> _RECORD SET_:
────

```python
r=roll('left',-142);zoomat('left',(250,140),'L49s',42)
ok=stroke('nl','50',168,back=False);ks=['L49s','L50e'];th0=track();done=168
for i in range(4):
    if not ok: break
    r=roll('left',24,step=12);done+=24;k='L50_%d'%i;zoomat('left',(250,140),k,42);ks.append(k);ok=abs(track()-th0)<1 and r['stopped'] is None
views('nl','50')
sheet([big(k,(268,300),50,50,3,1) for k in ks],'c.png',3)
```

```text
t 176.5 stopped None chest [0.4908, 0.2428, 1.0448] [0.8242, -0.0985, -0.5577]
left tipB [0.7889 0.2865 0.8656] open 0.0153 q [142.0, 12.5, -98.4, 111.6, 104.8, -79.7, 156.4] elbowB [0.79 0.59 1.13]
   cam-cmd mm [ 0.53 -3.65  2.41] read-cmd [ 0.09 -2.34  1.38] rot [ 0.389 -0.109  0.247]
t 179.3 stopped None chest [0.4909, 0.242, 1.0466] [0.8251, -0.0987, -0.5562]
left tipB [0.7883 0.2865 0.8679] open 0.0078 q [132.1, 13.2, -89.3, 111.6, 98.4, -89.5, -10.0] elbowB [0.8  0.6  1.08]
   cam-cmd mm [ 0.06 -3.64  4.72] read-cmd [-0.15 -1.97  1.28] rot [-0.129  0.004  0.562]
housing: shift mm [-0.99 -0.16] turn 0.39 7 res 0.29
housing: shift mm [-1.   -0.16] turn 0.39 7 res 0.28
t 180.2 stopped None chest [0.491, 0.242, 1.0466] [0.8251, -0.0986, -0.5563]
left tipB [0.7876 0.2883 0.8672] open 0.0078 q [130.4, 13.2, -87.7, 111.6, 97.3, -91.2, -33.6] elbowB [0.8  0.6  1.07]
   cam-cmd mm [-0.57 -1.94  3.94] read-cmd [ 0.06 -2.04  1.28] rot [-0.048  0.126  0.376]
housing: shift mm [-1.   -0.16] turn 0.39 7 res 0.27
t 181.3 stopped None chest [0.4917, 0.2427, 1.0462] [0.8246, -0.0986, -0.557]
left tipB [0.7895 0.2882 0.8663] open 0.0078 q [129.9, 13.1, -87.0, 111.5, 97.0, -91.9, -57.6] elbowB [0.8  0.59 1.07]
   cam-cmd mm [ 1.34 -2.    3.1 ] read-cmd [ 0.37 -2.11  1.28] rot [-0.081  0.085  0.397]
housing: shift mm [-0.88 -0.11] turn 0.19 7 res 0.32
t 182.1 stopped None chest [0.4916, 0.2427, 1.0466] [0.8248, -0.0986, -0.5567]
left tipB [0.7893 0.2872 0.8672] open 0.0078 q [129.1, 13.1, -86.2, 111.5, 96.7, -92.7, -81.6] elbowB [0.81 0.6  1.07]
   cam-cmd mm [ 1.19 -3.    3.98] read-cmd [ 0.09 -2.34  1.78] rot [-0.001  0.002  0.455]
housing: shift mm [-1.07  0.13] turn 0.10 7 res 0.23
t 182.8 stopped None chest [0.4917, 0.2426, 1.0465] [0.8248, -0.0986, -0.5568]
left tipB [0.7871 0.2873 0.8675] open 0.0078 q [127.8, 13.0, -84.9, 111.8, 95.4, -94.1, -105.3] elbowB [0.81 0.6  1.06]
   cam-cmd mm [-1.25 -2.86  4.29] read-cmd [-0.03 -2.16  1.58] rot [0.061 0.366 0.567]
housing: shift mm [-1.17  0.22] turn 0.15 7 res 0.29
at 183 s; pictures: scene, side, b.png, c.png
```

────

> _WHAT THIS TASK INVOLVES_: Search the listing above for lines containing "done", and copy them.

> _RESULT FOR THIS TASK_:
ok=stroke('nl','50',168,back=False);ks=['L49s','L50e'];th0=track();done=168
    r=roll('left',24,step=12);done+=24;k='L50_%d'%i;zoomat('left',(250,140),k,42);ks.append(k);ok=abs(track()-th0)<1 and r['stopped'] is None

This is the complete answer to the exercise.